Building a CAH has also been shown to bring 1.3 jobs to the area for every position hired to work at the center, so not only does the community gain in having professionals come to our community, it gains in their attendant families and support workers.
Forward or Way Back
If you had attended the last meeting, you would be aware of how close we are to losing our nursing home. The Saratoga Care Center has been subsidized by HMS to the tune of about $750,000 over the last three years.
The Platte Valley Clinic simply does not have the financial resources to bring in a full time doctor even with the Corbett Medical Foundation giving $200,000 to $300,000 thousand a year to help run the clinic.
New funding sources to hire physicians are available for a CAH, though.
Rural healthcare is a priority for both the USDA and Center for Medicare/Medicaid Services (CMS). It is such a goal for these agencies that the USDA will, as mentioned previously, provide a loan for the construction of a small hospital—and CMS will provide up to 70 percent of the funds needed to operate that facility.

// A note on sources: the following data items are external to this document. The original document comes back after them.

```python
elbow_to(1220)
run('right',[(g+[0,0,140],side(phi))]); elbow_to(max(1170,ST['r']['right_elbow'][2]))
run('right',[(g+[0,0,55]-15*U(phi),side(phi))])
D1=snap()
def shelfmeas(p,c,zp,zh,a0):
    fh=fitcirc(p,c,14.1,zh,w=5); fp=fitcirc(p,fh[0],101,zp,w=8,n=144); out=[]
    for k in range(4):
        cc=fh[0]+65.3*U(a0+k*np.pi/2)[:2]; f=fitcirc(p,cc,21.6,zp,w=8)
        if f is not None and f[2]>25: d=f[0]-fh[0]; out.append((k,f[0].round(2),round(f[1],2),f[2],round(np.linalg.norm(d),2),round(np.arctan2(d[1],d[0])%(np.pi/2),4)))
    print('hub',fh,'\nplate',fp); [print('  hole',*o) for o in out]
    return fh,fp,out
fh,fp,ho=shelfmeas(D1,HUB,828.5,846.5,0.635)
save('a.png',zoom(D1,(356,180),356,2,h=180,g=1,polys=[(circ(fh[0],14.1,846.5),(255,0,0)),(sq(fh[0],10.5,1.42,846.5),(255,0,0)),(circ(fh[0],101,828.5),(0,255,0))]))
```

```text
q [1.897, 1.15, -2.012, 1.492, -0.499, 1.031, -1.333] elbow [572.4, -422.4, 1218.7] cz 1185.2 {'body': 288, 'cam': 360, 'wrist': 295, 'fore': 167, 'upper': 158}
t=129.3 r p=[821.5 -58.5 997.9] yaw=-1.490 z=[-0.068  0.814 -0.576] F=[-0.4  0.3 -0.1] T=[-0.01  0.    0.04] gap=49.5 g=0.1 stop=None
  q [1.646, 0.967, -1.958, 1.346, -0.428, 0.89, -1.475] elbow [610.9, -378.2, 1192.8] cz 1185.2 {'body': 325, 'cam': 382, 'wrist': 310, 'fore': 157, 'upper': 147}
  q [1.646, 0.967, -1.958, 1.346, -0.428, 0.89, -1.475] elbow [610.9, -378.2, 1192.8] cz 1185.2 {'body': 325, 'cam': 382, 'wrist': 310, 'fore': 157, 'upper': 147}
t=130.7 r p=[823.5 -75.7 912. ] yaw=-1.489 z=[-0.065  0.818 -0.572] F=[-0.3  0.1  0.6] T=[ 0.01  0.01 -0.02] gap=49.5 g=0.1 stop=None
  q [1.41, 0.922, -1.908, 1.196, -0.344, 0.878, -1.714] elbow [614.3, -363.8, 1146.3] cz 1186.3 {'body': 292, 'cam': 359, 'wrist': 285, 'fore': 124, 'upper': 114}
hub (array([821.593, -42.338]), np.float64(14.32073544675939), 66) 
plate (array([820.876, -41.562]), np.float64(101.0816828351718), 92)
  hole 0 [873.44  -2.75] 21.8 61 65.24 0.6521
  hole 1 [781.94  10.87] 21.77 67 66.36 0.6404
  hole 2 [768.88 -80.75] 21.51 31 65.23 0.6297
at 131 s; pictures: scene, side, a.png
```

Building the facility also means different funding avenues for hiring full-time doctors and a complimentary staff. It is also easier to hire professionals when you have a brand new facility.
The options seem simple—either support the new facility and gain doctors, 24-hour emergency service and attendant laboratory and radiology services—or lose our nursing home and continue our clinic with a lesser staff.
A Worthwhile Endeavor
The Saratoga Sun feels the completion of a CAH would be beneficial to our community in many ways and we ask you to come and participate in the discussion either by coming to the open meetings or by simply filling out the anonymous survey.